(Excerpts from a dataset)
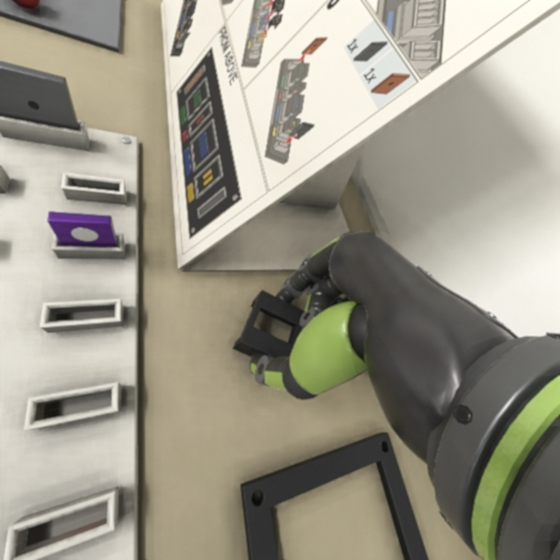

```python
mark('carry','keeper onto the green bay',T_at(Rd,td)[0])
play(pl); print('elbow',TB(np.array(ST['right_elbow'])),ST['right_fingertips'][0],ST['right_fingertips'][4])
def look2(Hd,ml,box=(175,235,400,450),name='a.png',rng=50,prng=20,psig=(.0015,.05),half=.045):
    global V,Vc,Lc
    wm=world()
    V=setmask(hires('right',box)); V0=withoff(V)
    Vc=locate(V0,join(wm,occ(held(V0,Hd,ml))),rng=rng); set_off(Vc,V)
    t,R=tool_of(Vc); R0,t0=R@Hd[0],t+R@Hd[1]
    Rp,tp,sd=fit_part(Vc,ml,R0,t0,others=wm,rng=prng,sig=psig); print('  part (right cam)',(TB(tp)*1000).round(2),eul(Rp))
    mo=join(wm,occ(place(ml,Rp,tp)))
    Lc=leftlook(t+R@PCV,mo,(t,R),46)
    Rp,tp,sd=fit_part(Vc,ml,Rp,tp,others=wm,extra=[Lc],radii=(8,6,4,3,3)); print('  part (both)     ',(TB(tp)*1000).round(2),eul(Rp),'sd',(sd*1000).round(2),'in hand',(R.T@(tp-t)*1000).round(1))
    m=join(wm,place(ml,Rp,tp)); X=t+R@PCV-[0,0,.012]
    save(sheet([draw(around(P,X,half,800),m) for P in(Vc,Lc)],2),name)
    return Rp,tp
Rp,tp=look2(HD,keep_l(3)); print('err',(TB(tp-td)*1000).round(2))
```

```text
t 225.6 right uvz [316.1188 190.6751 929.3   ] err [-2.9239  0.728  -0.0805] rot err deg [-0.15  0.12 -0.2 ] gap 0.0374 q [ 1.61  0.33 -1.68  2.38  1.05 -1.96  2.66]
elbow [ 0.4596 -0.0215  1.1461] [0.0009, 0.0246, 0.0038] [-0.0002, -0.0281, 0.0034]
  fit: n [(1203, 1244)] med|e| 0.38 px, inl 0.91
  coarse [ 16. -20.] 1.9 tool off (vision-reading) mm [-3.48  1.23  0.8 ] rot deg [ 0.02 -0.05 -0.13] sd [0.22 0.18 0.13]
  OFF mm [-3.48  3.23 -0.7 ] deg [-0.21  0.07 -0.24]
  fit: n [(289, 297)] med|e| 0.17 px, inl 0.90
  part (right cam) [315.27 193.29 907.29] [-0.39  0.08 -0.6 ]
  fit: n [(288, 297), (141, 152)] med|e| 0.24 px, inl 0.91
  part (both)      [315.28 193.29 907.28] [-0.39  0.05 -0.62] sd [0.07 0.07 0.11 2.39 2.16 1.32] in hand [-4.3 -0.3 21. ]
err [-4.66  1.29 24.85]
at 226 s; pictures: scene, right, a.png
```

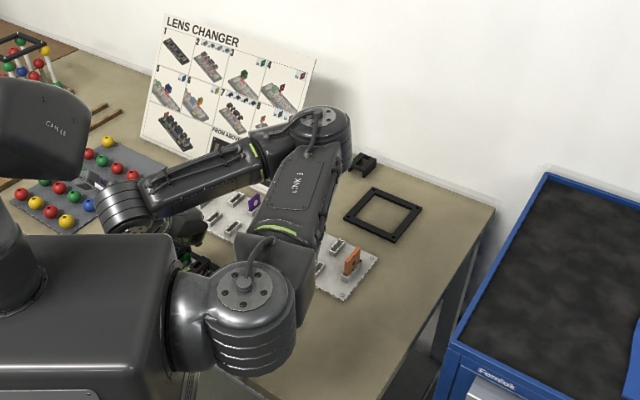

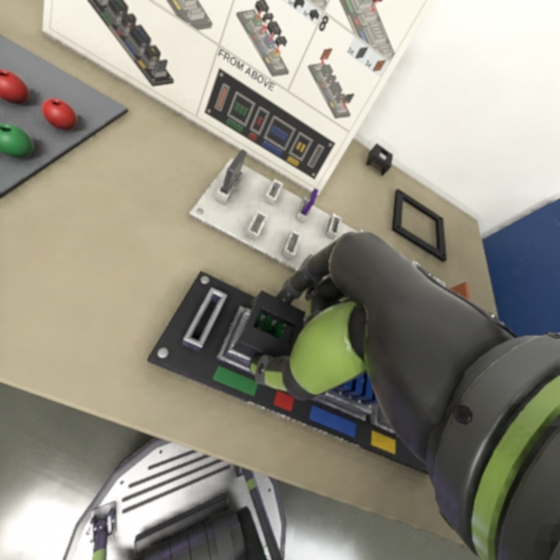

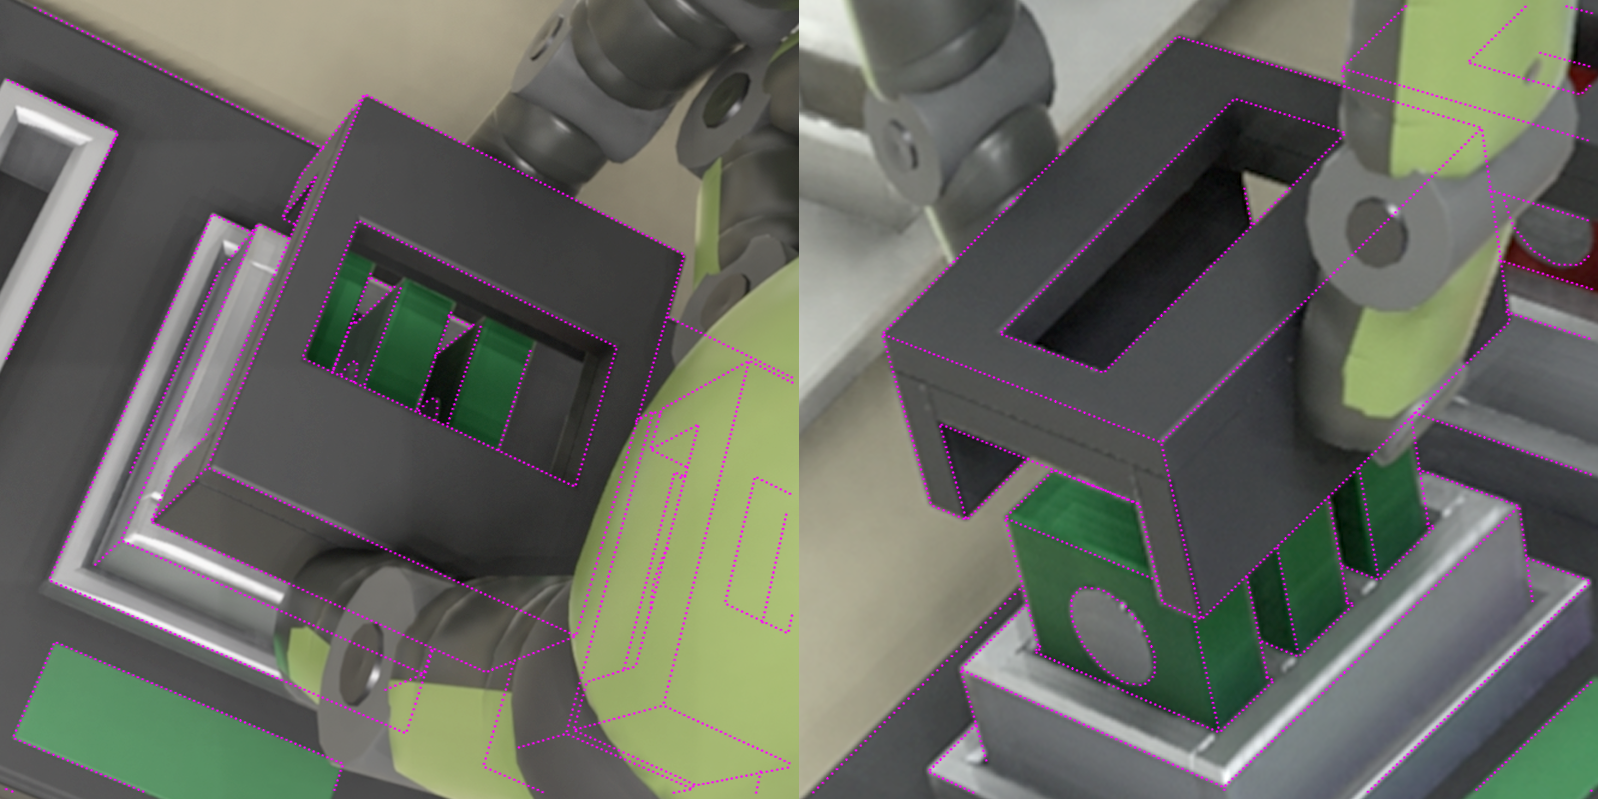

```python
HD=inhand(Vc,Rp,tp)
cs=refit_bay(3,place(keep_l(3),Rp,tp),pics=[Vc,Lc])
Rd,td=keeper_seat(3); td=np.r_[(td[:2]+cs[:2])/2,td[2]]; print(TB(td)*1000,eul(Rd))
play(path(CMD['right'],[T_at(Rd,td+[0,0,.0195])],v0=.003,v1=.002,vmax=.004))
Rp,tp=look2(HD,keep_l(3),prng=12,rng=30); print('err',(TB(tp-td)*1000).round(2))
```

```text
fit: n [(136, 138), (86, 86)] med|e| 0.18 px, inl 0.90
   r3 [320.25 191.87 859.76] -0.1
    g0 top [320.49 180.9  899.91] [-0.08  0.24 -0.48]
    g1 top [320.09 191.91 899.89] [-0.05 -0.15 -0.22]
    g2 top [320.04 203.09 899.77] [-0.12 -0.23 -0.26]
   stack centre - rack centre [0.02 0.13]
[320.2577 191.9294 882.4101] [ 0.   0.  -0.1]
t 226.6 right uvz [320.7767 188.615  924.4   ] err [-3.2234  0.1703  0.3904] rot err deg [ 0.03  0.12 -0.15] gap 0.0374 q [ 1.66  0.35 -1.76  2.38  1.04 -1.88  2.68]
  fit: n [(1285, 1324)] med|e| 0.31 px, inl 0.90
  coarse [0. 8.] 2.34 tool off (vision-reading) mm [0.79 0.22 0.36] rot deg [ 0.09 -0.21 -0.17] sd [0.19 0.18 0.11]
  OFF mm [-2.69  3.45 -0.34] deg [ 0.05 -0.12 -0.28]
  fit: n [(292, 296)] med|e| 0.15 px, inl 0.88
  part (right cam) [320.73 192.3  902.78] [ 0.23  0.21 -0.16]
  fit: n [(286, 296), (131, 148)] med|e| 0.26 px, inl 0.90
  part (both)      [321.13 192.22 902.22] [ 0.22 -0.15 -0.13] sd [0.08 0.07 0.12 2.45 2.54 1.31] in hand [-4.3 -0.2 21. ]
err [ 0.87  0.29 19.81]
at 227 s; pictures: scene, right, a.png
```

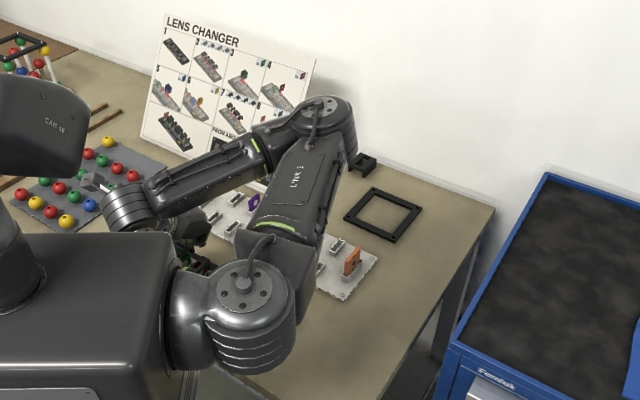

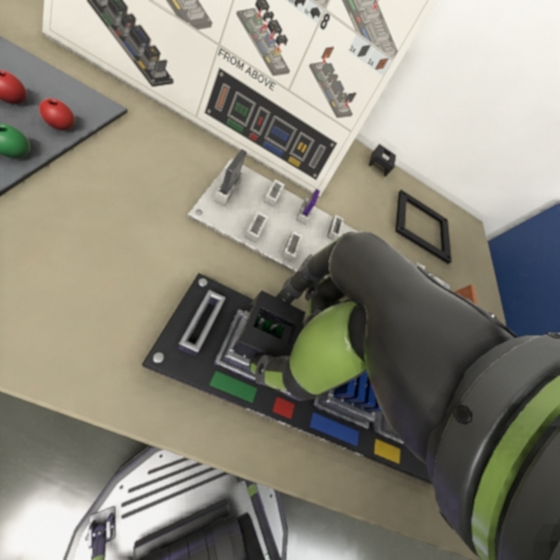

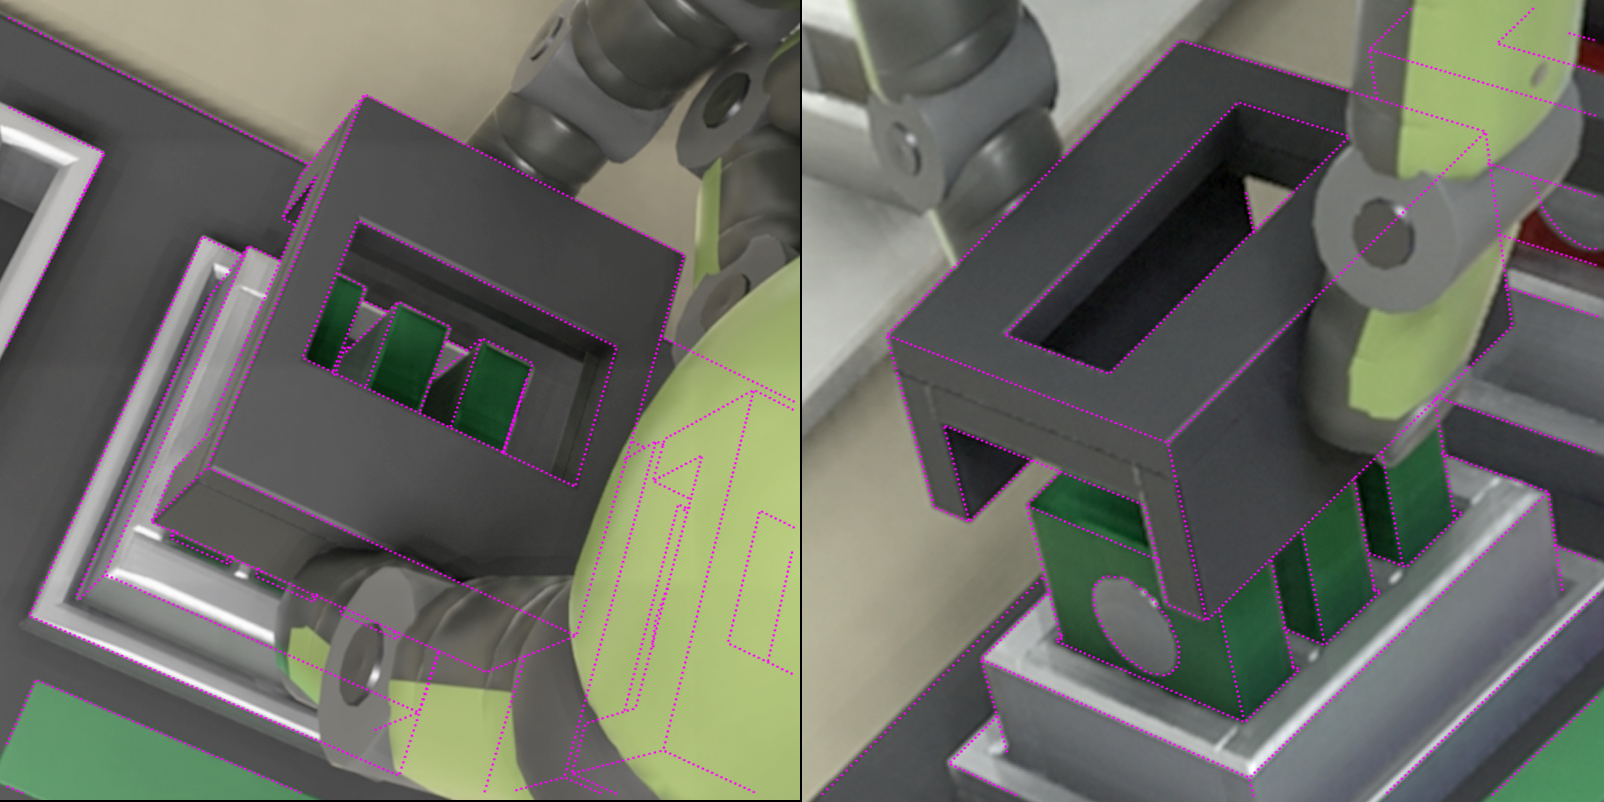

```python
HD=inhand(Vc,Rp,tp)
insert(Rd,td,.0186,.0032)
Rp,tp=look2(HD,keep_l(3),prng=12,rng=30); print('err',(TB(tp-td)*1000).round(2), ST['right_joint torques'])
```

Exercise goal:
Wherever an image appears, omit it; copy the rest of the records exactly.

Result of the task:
```python
mark('carry','keeper onto the green bay',T_at(Rd,td)[0])
play(pl); print('elbow',TB(np.array(ST['right_elbow'])),ST['right_fingertips'][0],ST['right_fingertips'][4])
def look2(Hd,ml,box=(175,235,400,450),name='a.png',rng=50,prng=20,psig=(.0015,.05),half=.045):
    global V,Vc,Lc
    wm=world()
    V=setmask(hires('right',box)); V0=withoff(V)
    Vc=locate(V0,join(wm,occ(held(V0,Hd,ml))),rng=rng); set_off(Vc,V)
    t,R=tool_of(Vc); R0,t0=R@Hd[0],t+R@Hd[1]
    Rp,tp,sd=fit_part(Vc,ml,R0,t0,others=wm,rng=prng,sig=psig); print('  part (right cam)',(TB(tp)*1000).round(2),eul(Rp))
    mo=join(wm,occ(place(ml,Rp,tp)))
    Lc=leftlook(t+R@PCV,mo,(t,R),46)
    Rp,tp,sd=fit_part(Vc,ml,Rp,tp,others=wm,extra=[Lc],radii=(8,6,4,3,3)); print('  part (both)     ',(TB(tp)*1000).round(2),eul(Rp),'sd',(sd*1000).round(2),'in hand',(R.T@(tp-t)*1000).round(1))
    m=join(wm,place(ml,Rp,tp)); X=t+R@PCV-[0,0,.012]
    save(sheet([draw(around(P,X,half,800),m) for P in(Vc,Lc)],2),name)
    return Rp,tp
Rp,tp=look2(HD,keep_l(3)); print('err',(TB(tp-td)*1000).round(2))
```

```text
t 225.6 right uvz [316.1188 190.6751 929.3   ] err [-2.9239  0.728  -0.0805] rot err deg [-0.15  0.12 -0.2 ] gap 0.0374 q [ 1.61  0.33 -1.68  2.38  1.05 -1.96  2.66]
elbow [ 0.4596 -0.0215  1.1461] [0.0009, 0.0246, 0.0038] [-0.0002, -0.0281, 0.0034]
  fit: n [(1203, 1244)] med|e| 0.38 px, inl 0.91
  coarse [ 16. -20.] 1.9 tool off (vision-reading) mm [-3.48  1.23  0.8 ] rot deg [ 0.02 -0.05 -0.13] sd [0.22 0.18 0.13]
  OFF mm [-3.48  3.23 -0.7 ] deg [-0.21  0.07 -0.24]
  fit: n [(289, 297)] med|e| 0.17 px, inl 0.90
  part (right cam) [315.27 193.29 907.29] [-0.39  0.08 -0.6 ]
  fit: n [(288, 297), (141, 152)] med|e| 0.24 px, inl 0.91
  part (both)      [315.28 193.29 907.28] [-0.39  0.05 -0.62] sd [0.07 0.07 0.11 2.39 2.16 1.32] in hand [-4.3 -0.3 21. ]
err [-4.66  1.29 24.85]
at 226 s; pictures: scene, right, a.png
```




```python
HD=inhand(Vc,Rp,tp)
cs=refit_bay(3,place(keep_l(3),Rp,tp),pics=[Vc,Lc])
Rd,td=keeper_seat(3); td=np.r_[(td[:2]+cs[:2])/2,td[2]]; print(TB(td)*1000,eul(Rd))
play(path(CMD['right'],[T_at(Rd,td+[0,0,.0195])],v0=.003,v1=.002,vmax=.004))
Rp,tp=look2(HD,keep_l(3),prng=12,rng=30); print('err',(TB(tp-td)*1000).round(2))
```

```text
fit: n [(136, 138), (86, 86)] med|e| 0.18 px, inl 0.90
   r3 [320.25 191.87 859.76] -0.1
    g0 top [320.49 180.9  899.91] [-0.08  0.24 -0.48]
    g1 top [320.09 191.91 899.89] [-0.05 -0.15 -0.22]
    g2 top [320.04 203.09 899.77] [-0.12 -0.23 -0.26]
   stack centre - rack centre [0.02 0.13]
[320.2577 191.9294 882.4101] [ 0.   0.  -0.1]
t 226.6 right uvz [320.7767 188.615  924.4   ] err [-3.2234  0.1703  0.3904] rot err deg [ 0.03  0.12 -0.15] gap 0.0374 q [ 1.66  0.35 -1.76  2.38  1.04 -1.88  2.68]
  fit: n [(1285, 1324)] med|e| 0.31 px, inl 0.90
  coarse [0. 8.] 2.34 tool off (vision-reading) mm [0.79 0.22 0.36] rot deg [ 0.09 -0.21 -0.17] sd [0.19 0.18 0.11]
  OFF mm [-2.69  3.45 -0.34] deg [ 0.05 -0.12 -0.28]
  fit: n [(292, 296)] med|e| 0.15 px, inl 0.88
  part (right cam) [320.73 192.3  902.78] [ 0.23  0.21 -0.16]
  fit: n [(286, 296), (131, 148)] med|e| 0.26 px, inl 0.90
  part (both)      [321.13 192.22 902.22] [ 0.22 -0.15 -0.13] sd [0.08 0.07 0.12 2.45 2.54 1.31] in hand [-4.3 -0.2 21. ]
err [ 0.87  0.29 19.81]
at 227 s; pictures: scene, right, a.png
```




```python
HD=inhand(Vc,Rp,tp)
insert(Rd,td,.0186,.0032)
Rp,tp=look2(HD,keep_l(3),prng=12,rng=30); print('err',(TB(tp-td)*1000).round(2), ST['right_joint torques'])
```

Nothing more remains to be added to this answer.